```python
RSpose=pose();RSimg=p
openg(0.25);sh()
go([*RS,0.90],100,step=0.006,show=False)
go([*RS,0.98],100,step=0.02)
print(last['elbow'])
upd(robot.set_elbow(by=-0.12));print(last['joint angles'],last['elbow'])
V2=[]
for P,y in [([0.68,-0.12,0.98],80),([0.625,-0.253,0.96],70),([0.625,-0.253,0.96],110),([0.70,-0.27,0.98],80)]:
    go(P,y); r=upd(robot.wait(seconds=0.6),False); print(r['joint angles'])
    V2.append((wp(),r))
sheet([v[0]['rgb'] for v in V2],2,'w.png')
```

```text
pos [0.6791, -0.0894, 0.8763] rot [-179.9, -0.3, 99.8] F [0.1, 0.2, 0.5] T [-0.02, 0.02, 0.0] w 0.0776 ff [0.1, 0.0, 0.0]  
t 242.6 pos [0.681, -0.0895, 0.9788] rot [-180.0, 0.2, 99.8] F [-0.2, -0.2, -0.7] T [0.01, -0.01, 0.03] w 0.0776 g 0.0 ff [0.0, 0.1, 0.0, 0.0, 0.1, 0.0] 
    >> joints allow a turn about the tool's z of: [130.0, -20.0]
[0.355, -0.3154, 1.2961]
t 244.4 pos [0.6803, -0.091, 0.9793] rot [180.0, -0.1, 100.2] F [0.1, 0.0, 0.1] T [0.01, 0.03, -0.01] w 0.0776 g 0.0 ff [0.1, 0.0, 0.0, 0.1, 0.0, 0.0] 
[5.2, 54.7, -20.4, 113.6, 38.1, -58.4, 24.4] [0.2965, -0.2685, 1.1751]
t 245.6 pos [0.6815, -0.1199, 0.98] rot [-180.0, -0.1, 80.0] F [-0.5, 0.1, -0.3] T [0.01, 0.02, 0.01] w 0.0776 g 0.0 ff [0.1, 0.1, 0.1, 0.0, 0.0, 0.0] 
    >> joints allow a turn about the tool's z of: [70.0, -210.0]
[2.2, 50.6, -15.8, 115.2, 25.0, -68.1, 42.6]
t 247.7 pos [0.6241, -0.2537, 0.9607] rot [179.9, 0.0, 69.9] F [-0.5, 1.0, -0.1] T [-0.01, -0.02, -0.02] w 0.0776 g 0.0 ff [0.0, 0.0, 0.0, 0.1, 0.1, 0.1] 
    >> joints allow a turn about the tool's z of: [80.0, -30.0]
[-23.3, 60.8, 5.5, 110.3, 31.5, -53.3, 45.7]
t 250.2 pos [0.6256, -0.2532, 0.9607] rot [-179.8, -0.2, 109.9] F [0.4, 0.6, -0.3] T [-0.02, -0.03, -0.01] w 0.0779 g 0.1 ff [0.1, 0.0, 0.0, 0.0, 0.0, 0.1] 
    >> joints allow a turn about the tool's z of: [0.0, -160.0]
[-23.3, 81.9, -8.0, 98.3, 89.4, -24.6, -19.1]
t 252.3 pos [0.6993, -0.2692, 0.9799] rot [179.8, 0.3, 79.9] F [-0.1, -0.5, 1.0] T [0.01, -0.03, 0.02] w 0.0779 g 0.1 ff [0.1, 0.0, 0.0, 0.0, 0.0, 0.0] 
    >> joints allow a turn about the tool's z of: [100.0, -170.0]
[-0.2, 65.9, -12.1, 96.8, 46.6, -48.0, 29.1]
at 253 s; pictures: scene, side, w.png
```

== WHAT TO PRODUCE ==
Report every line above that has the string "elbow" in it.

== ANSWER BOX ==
print(last['elbow'])
upd(robot.set_elbow(by=-0.12));print(last['joint angles'],last['elbow'])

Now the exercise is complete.